La seguí, y así llegué hasta un pequeño despacho que luego supe que servía de antesala y recibidor a las habitaciones del director, que se diferenciaban del resto por su carpintería blanca. Lo ocupaban dos mujeres, cada una detrás de una mesa, hablando con una tercera que parecía estar de visita.
—Buenos días —dije presentándome—. Me llamo Norton.
—Ah, sí —dijo la mujer más próxima a la puerta—. Le esperábamos. Permítame que me presente. Mi nombre es Fox, señora Fox. Soy la secretaria del director. Ella es la señorita Pale —dijo señalando a la otra mesa—, nuestra asistente de docencia. Reporta ante el director y la junta de centro. Y esta señora que tiene delante es la señora Miracle, Mira para todos nosotros.
Las saludé inclinando la cabeza y repitiendo sus nombres, una a una.

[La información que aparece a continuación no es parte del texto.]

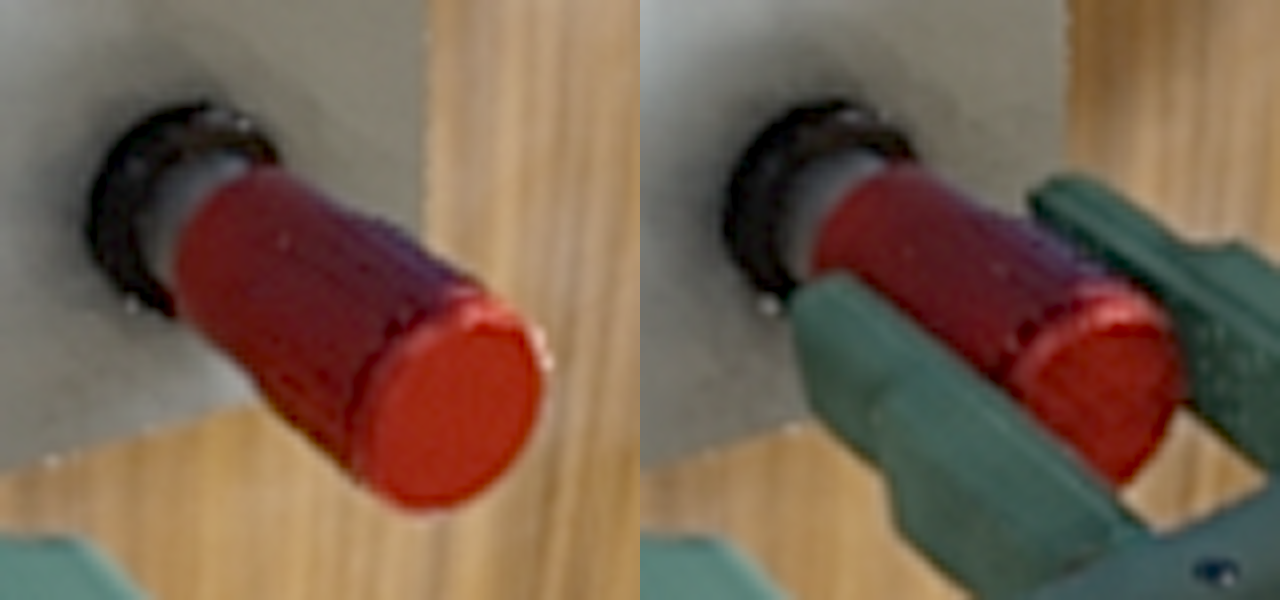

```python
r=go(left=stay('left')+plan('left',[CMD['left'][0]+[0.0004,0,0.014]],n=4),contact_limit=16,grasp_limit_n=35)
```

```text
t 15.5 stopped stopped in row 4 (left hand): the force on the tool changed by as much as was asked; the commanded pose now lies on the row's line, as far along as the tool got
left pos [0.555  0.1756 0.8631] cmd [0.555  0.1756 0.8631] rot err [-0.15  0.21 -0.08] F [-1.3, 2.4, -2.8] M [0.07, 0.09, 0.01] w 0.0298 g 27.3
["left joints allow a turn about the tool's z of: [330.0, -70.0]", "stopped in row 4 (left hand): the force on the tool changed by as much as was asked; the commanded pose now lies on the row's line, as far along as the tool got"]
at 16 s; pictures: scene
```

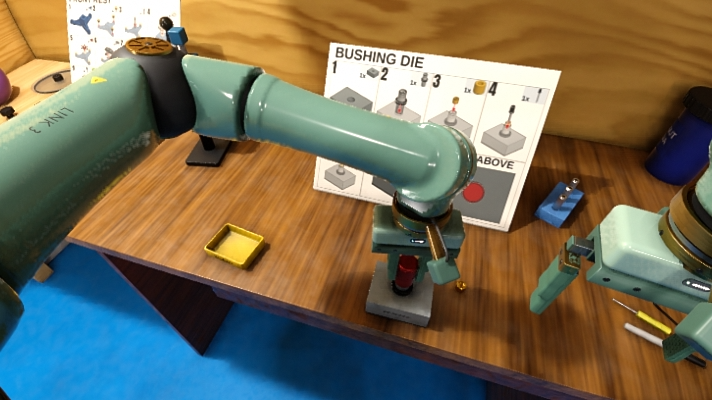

Mira se despidió entonces, como si aquel no fuera su lugar y solo hubiera estado allí perdiendo el tiempo, y salió mirándome con curiosidad.
—Mira se encarga de que todo funcione —aclaró la señora Fox cuando aquella se hubo marchado.
Sonreí sin saber muy bien qué decir.
—He preparado cierta documentación para usted —me dijo Fox—. Se la envío por correo electrónico ahora mismo. Mientras, aquí tiene su tarjeta electrónica personal. Con ella se accede al edificio y a su despacho, que es el 2.71, al lado de la biblioteca. Segundo piso, sección G. Puede utilizar el ascensor del recibidor; lo habrá visto cuando venía. Llevaba años estropeado, pero acaban de repararlo.